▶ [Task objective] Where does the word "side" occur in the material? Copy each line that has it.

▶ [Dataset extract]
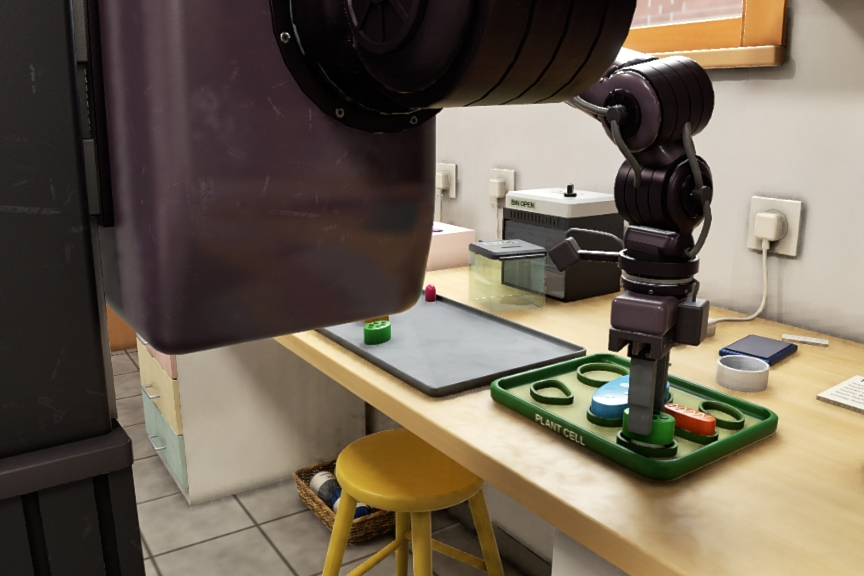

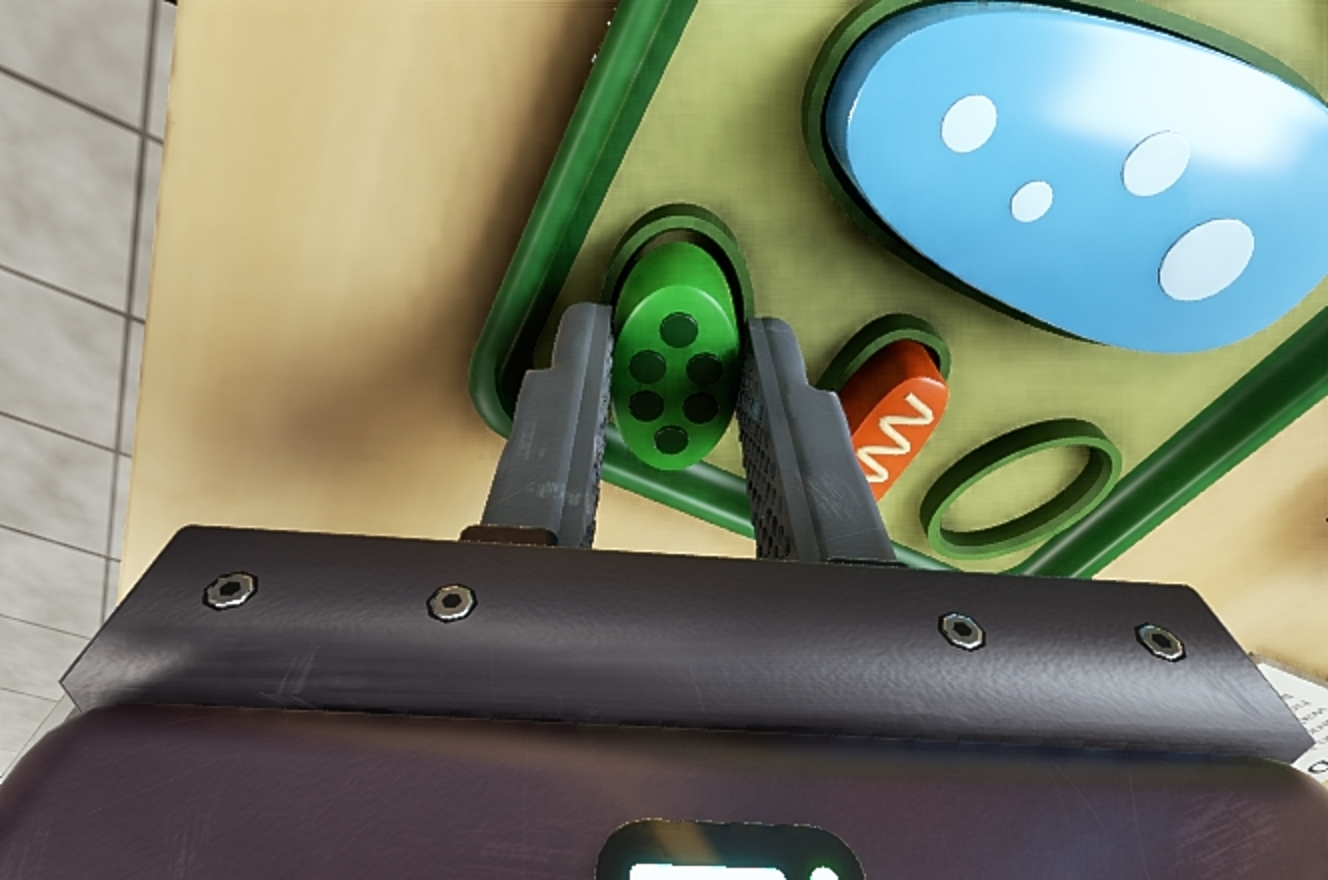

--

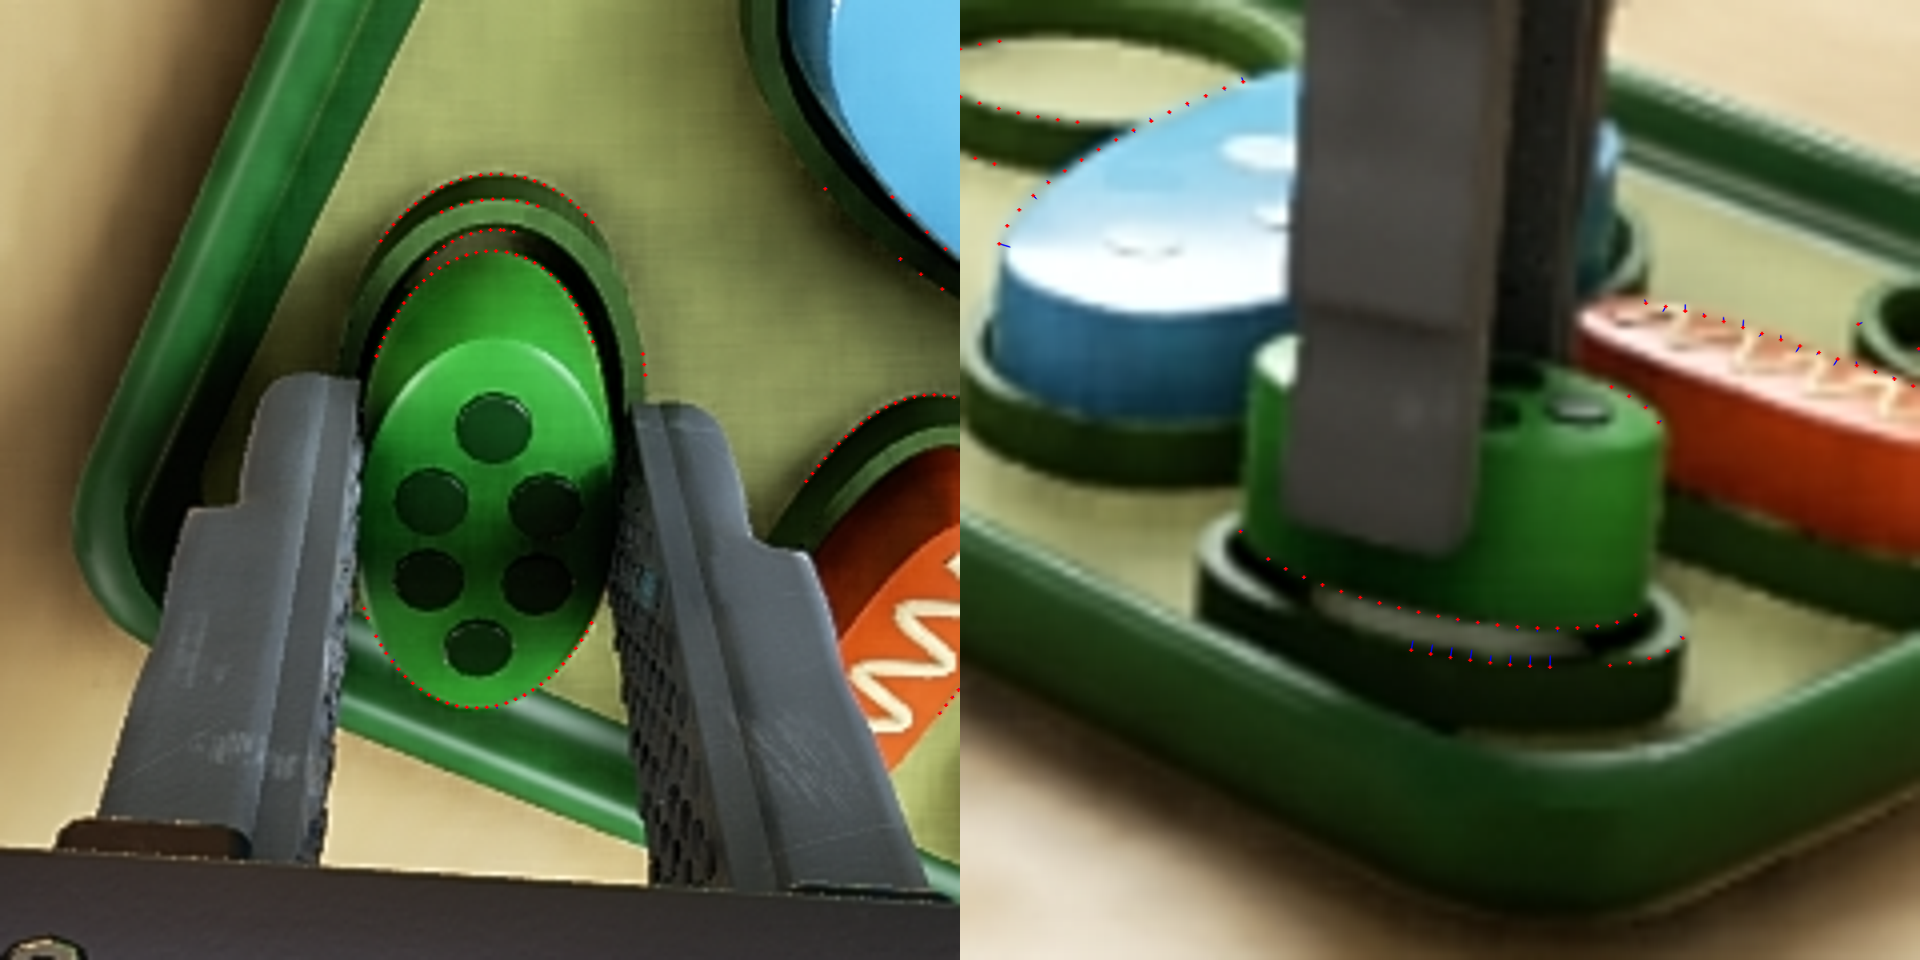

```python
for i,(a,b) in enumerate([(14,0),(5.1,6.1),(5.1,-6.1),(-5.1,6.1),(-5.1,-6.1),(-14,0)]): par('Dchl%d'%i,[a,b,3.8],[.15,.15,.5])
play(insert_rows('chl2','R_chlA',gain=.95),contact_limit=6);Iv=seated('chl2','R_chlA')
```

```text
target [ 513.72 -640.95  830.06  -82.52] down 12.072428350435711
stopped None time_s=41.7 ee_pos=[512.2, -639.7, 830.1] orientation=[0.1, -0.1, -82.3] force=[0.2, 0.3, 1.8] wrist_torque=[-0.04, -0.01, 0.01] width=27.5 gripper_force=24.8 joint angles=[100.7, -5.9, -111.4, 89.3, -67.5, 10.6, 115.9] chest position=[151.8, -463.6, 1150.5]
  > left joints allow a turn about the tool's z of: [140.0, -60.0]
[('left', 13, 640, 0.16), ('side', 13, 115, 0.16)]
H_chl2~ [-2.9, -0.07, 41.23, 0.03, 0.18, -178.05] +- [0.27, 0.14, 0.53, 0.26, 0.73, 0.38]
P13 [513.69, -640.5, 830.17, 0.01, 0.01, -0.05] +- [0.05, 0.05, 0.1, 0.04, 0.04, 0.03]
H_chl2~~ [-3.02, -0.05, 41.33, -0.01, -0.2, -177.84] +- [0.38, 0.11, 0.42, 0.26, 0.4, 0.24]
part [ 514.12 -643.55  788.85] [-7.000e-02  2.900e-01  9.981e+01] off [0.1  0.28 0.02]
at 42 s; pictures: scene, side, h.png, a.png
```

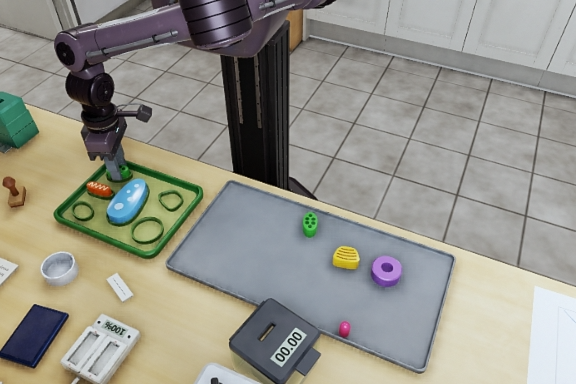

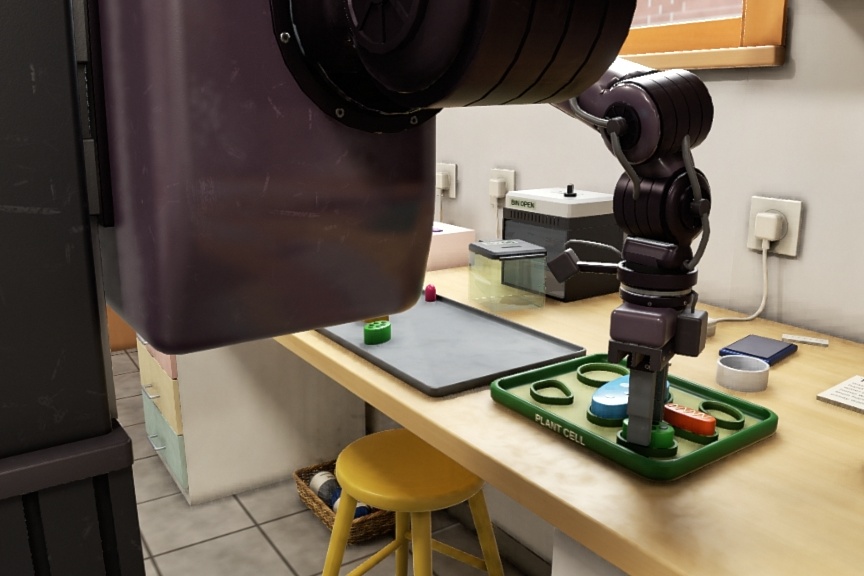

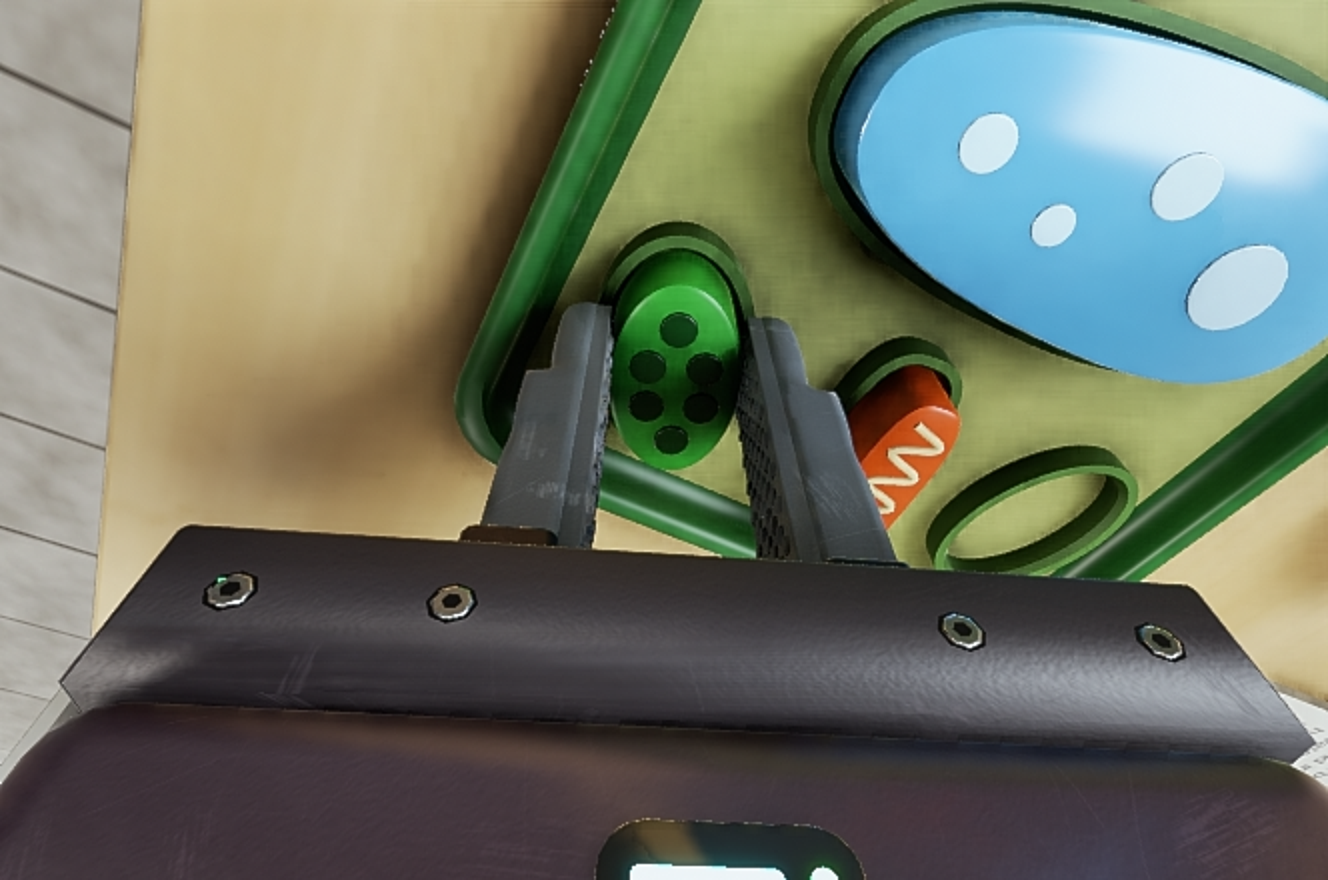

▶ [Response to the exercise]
[('left', 13, 640, 0.16), ('side', 13, 115, 0.16)]
at 42 s; pictures: scene, side, h.png, a.png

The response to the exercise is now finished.